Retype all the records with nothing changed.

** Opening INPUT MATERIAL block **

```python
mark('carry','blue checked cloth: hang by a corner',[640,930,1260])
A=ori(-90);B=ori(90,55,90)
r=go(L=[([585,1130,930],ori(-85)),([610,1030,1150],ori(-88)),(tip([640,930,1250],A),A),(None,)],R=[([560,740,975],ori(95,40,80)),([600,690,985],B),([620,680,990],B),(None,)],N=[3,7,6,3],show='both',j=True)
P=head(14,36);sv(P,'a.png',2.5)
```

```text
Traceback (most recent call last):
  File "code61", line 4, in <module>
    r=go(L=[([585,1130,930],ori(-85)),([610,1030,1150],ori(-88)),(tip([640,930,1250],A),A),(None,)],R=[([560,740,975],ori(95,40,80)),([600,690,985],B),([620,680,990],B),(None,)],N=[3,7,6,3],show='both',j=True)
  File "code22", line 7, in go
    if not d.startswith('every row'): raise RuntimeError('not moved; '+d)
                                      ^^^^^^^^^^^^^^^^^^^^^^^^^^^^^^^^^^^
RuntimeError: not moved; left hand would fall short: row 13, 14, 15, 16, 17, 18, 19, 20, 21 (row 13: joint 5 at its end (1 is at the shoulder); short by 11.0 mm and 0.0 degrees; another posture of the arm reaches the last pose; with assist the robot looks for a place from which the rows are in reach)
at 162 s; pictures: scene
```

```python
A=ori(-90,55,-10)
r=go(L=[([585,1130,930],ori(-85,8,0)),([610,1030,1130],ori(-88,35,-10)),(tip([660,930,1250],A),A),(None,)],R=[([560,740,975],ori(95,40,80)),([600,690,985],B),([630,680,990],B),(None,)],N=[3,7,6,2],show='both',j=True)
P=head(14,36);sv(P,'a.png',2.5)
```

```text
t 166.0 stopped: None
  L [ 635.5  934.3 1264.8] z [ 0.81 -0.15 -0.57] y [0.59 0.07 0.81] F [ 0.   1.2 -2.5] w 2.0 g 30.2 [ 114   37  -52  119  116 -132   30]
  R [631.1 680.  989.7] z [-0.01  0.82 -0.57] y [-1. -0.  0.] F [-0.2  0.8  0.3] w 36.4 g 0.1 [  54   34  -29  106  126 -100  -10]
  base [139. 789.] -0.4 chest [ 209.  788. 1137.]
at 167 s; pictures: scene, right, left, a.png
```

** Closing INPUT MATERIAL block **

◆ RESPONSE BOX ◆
```python
mark('carry','blue checked cloth: hang by a corner',[640,930,1260])
A=ori(-90);B=ori(90,55,90)
r=go(L=[([585,1130,930],ori(-85)),([610,1030,1150],ori(-88)),(tip([640,930,1250],A),A),(None,)],R=[([560,740,975],ori(95,40,80)),([600,690,985],B),([620,680,990],B),(None,)],N=[3,7,6,3],show='both',j=True)
P=head(14,36);sv(P,'a.png',2.5)
```

```text
Traceback (most recent call last):
  File "code61", line 4, in <module>
    r=go(L=[([585,1130,930],ori(-85)),([610,1030,1150],ori(-88)),(tip([640,930,1250],A),A),(None,)],R=[([560,740,975],ori(95,40,80)),([600,690,985],B),([620,680,990],B),(None,)],N=[3,7,6,3],show='both',j=True)
  File "code22", line 7, in go
    if not d.startswith('every row'): raise RuntimeError('not moved; '+d)
                                      ^^^^^^^^^^^^^^^^^^^^^^^^^^^^^^^^^^^
RuntimeError: not moved; left hand would fall short: row 13, 14, 15, 16, 17, 18, 19, 20, 21 (row 13: joint 5 at its end (1 is at the shoulder); short by 11.0 mm and 0.0 degrees; another posture of the arm reaches the last pose; with assist the robot looks for a place from which the rows are in reach)
at 162 s; pictures: scene
```

```python
A=ori(-90,55,-10)
r=go(L=[([585,1130,930],ori(-85,8,0)),([610,1030,1130],ori(-88,35,-10)),(tip([660,930,1250],A),A),(None,)],R=[([560,740,975],ori(95,40,80)),([600,690,985],B),([630,680,990],B),(None,)],N=[3,7,6,2],show='both',j=True)
P=head(14,36);sv(P,'a.png',2.5)
```

```text
t 166.0 stopped: None
  L [ 635.5  934.3 1264.8] z [ 0.81 -0.15 -0.57] y [0.59 0.07 0.81] F [ 0.   1.2 -2.5] w 2.0 g 30.2 [ 114   37  -52  119  116 -132   30]
  R [631.1 680.  989.7] z [-0.01  0.82 -0.57] y [-1. -0.  0.] F [-0.2  0.8  0.3] w 36.4 g 0.1 [  54   34  -29  106  126 -100  -10]
  base [139. 789.] -0.4 chest [ 209.  788. 1137.]
at 167 s; pictures: scene, right, left, a.png
```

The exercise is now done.